Feasibility of Early Automated Vital Sign Instability Detection in Children Admitted to the Pediatric Intensive Care Unit

Georg Seidel1, Srinivas Murthy2, Cheryl Peters2, Philipp Rostalski1, Matthias Görges2
1Universität zu Lübeck, 2The University of British Columbia


Abstract

Children admitted to the Pediatric Intensive Care Unit (PICU) are at risk of deterioration, which if left untreated or undetected can result in cardiac arrest. Outcomes after pediatric cardiac arrest, even for witnessed, in-hospital events, remain poor. Thus, early detection of deterioration is paramount; ideally, long before the risk of harm has increased. However, a low false positive rate is also important, to avoid alarm fatigue. The purpose of this work was to develop an algorithm for early detection of deterioration by analyzing instabilities that lead to cardiac arrest in local vital signs data.

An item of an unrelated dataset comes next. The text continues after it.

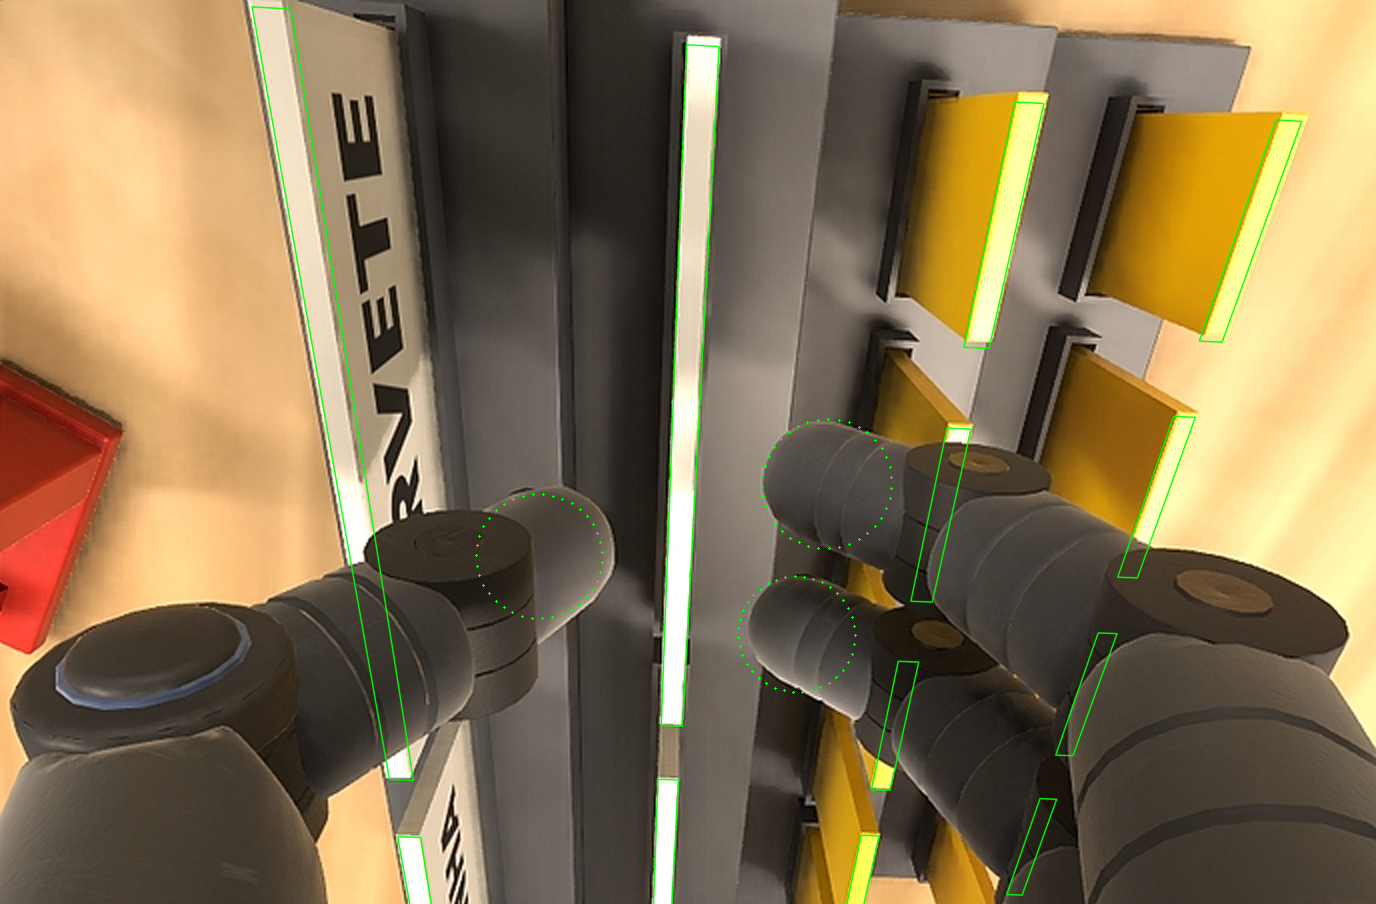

With ethics board approval, 8-hour segments of vital signs data from children admitted to BC Children’s Hospital’s PICU were extracted from a local database (n=96) and split, by patient, into training (n=67) and test (n=29) sets. A rule-based algorithm was chosen for its simplicity and transparency to gain acceptance among physicians. It detects vital sign instabilities based on variability, deviations from previous states, and the integral between baseline and trend. Thresholds were used to trigger potential events if multiple rules agreed on a potential event. A PICU attending physician provided the ground truth for episodes indicative of vital signs instability or their absence. Algorithm performance was calculated by splitting the trend data into 15-minute episodes, and counting the number of expected and predicted instabilities within these blocks.

Using the test data, the proposed algorithm detected 91.6% of episodes correctly (92.4% in the training data), with 83.5% true negatives, 8% true positives, 3% false positives and 6% false negatives. Thus, the specificity was 96.8% and the sensitivity 59.2% with the test data.

The rule-based algorithm demonstrated a clinically adequate performance. Feedback from a second physician indicated the need to include longer-term changes to anticipate future deterioration, which will be explored in future work.